Вот — из здания выходят несколько человек. Открываются массивные, окованные сталью ворота, появляются длинноволосые, настороженные люли в черных очках с автоматами — охрана. А вот и сам Фратуни — коренастый, с обожженным справа лицом — он уже пережил три покушения на свою жизнь, потерял семью во время ракетного обстрела дома и стал чертовски осторожен и дьявольски злопамятен. Вот он садится в машину — обманчиво скромный универсал, на самом деле бронированный в Великобритании знаменитой фирмой Коулмен, вот по машинам сопровождения рассаживаются боевики. В Ланд Круизере — один из бандитов вылезает в люк и садится задницей на крышу ему передают пулемет. Вот советская бронемашина испускает клуб вонючего дыма из своего до предела изношенного двигателя — и конвой медленно трогается. Вот он катит по улице, освещаемой последними лучами солнца — на пропыленной броне они кажется похожими на кровь. Вот они поворачивают…
Вспышка!
Советская бронемашина уже повернула — и именно она первая попадает под удар. Советская техника плохо защищает солдат от взрывов, русские делают так, чтобы было максимально дешево, на потери им всегда было плевать
[168]. Что-то горит… эти придурки установили на бронемашину бензиновый двигатель, пары бензина взрываются моментально. Вот Мерседес-такси останавливается, перекрывая дорогу, на крышу тяжело плюхается позаимствованный в американском посольстве пулемет М60 — и на выскакивающих из Ланд Круизера боевиков обрушивается шквал огня с дистанции несколько метров. С другой стороны — еще двое французов строчат из автоматов. У них русские автоматы малого калибра
[169], такие используют далеко не все сирийские части, а только отдельные части спецназначения. Если подумают на сирийцев или тем более — на русских, так и так будет неплохо…
— Наш выход! — послышался голос Дика с заднего сидения.
— Аллаху Акбар — обнадежил водитель такси.
И втопил педаль газа…
Все мысли — в сторону. Потная рука на теплом дереве самодельной ложи старого русского автомата.
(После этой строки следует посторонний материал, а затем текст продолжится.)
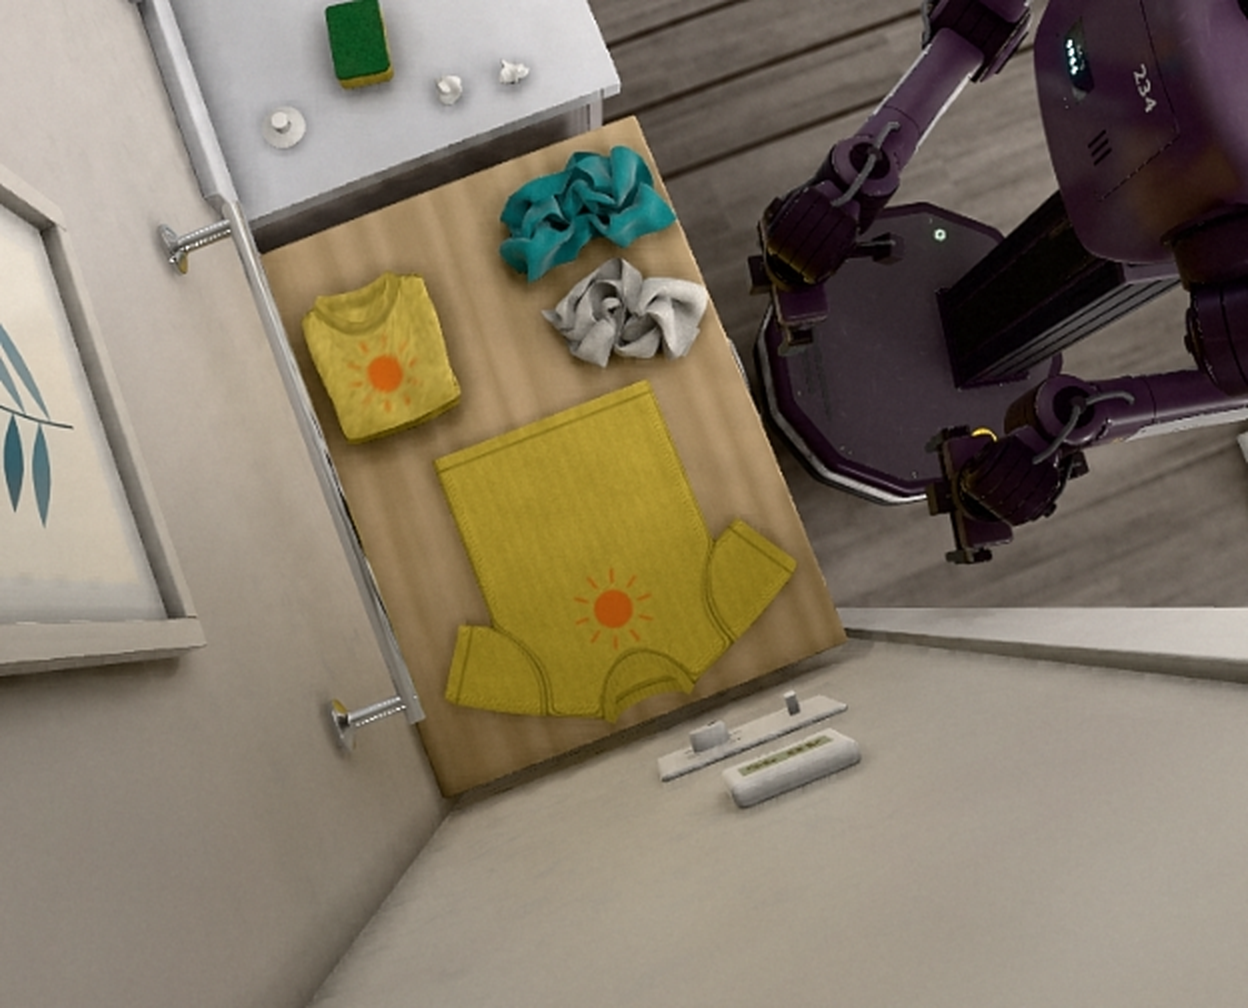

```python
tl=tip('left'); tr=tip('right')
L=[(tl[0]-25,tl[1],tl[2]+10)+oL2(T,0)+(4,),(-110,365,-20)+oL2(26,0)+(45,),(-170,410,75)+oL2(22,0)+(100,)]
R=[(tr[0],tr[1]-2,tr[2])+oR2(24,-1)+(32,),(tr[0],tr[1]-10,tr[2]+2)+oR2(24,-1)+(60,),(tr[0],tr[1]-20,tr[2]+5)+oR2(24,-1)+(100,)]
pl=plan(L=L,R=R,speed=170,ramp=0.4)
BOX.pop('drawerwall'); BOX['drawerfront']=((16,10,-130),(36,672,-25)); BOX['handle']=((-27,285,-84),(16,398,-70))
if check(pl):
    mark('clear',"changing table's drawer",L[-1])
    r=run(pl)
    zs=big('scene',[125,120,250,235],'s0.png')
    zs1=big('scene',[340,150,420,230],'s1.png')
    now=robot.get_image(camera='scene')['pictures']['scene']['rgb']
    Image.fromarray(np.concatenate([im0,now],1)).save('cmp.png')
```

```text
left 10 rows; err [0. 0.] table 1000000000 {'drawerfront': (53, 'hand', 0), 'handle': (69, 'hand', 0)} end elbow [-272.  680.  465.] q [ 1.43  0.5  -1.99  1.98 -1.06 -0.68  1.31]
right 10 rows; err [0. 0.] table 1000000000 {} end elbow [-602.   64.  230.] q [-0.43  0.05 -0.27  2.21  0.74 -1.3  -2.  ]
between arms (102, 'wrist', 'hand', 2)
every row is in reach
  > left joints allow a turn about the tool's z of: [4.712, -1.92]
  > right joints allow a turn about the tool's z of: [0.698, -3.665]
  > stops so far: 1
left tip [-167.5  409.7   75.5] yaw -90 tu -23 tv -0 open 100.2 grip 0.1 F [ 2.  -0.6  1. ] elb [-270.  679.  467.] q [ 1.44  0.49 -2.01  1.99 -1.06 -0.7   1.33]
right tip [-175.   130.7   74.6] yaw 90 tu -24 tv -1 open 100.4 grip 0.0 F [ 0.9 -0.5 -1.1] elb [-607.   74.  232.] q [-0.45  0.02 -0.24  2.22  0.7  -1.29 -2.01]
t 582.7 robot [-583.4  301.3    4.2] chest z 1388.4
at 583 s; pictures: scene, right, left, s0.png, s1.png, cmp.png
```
Просверки выстрелов впереди — они мчатся навстречу им. Вот так вот, черт побери — и делается разведка. Это тебе совсем не то, что сидеть в кабинете в Лэнгли и горевать, что на обед не хватило порции торта с корицей.
Машина резко развернулась, перекрыв путь к отступлению. До Вольво — метров двадцать, дым — ничего не разберешь. Огненные трассы рикошетят от развалин, бьют в потемневшее небо.
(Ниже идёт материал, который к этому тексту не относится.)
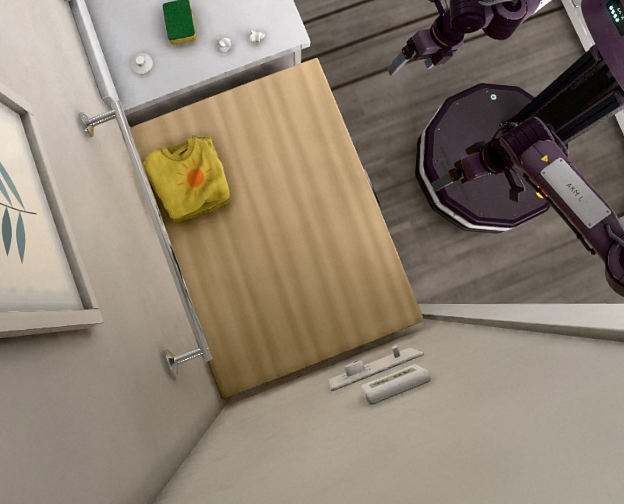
Мелтонян схватился за ручку двери, собираясь выскочить — причем его дверь находилась с той стороны, где шла стрельба.
— Сидите на месте, сэр!
Дик выскочил из машины и с ружьем — побежал к месту перестрелки, придерживаясь правой стороны дороги…
Мелтонян не мог просто так сидеть и смотреть — хотя их задача заключалась всего длишь в том, чтобы забрать похищенного Фратуни армянского диссидента и уносить ноги, именно этот Мерседес мог пройти блок-посты. Но сидеть и ничего не делать — было выше его сил.
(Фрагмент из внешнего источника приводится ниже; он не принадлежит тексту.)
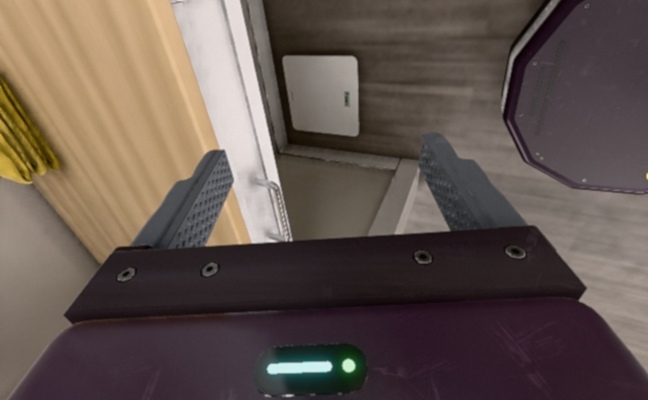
Судьба сама решила на него — слева загремела автоматная очередь, осыпались стекла и Марон, их водитель — навалился на руль, что-то хрипя. Мелтонян, который попадал под обстрел на границе с Афганистаном и знал что делать — рванул дверь, вывалился из машины на дорогу — именно вывалился. Обычные люди пытаются выйти, берегут одежду, инстинктивно боясь ее запачкать — и пачкают-таки, но уже собственной кровью. Мелтонян же — запачкать одежду не боялся. Он перекатился, не вставая, чтобы колесо их Мерседеса служило ему защитой, сунул под днище машины ствол автомата и дал длинную, с рассеиванием очередь. Со стороны развалин — раздался мучительный крик и ругань на арабском. Потом снова заработал Калашников — и по машине забарабанили пули.
Твою же мать…
Мелтонян дал еще одну очередь, поверх багажника — а потом увидел бегущего со всех ног Дика и одного из французов, тот тащил что-то на себе, и в руках у него был автомат. Дик на ходу выстрелил по развалинам из своего пугача, потом еще раз — на фоне треска Калашниковых это было по-настоящему впечатляющим…
— Помогите!
Мелтонян протянул руку — и толкнул дверь от себя.
— Он мертв!
— Нет живой…
— Наш водитель мертв!
Избавившись от ноши, француз тоже стал стрелять из Калашникова поверх крыши.
— Хреновая новость!
Еще бы не хреновая…
Он высадил весь магазин, потом выхватил из-за пояса ракетницу, и выстрелил в воздух. Алая ракета взлетела с фырчанием, на мгновение высветив алым плюющиеся огнем развалины. Сигнал к отходу.
— Валим!
Француз сел за руль, перебравшись туда с правого пассажирского, Дик ввалился назад и тут же начал перезаряжать ружье, заталкивая в приемное окно один за другим толстенькие, красные цилиндры. Монте вдруг понял, что сейчас они уедут — и ввалился на заднее сидение, когда машина тронулась. Дверь ударила его прямо по ногам, и он заорал от неожиданности и боли…
— Твою же мать!
На него никто не обращал внимания, Мерседес, прыгая на ухабах разнесенной несколько лет назад в клочья улицы, пёр на Восток.
— Ушли?! Ушли?!
Француз что-то крикнул, видимо — нецензурное.
— Сэр, как вы?
— Мать твою… — выругался Мелтонян.
Стемнело уже совсем. Француз гнал без фар, фары — приманка для снайперов, здесь сначала стреляют, потом задают вопросы.
— Где мы?
— Скоро вывалимся на Корниш!
— Там блокпосты! Нас завалят, к черту!
— Нас и так завалят!
Впереди застрочил автомат. Пули ударили по кузову, посыпалось стекло. Француз заложил вираж, ударившись обо что-то багажником.
— А, твою мать!
Видимо, на набережную выскочить шансов уже не было. Пули снова хлестанули, теперь уже сзади, осыпалось и заднее стекло. Салон спасло только то, что это была спецмашина, французы поставили за передним сидением бронеплиту, вырезанную из подбитого БТР, еще одну под углом, чтобы рикошетило вверх.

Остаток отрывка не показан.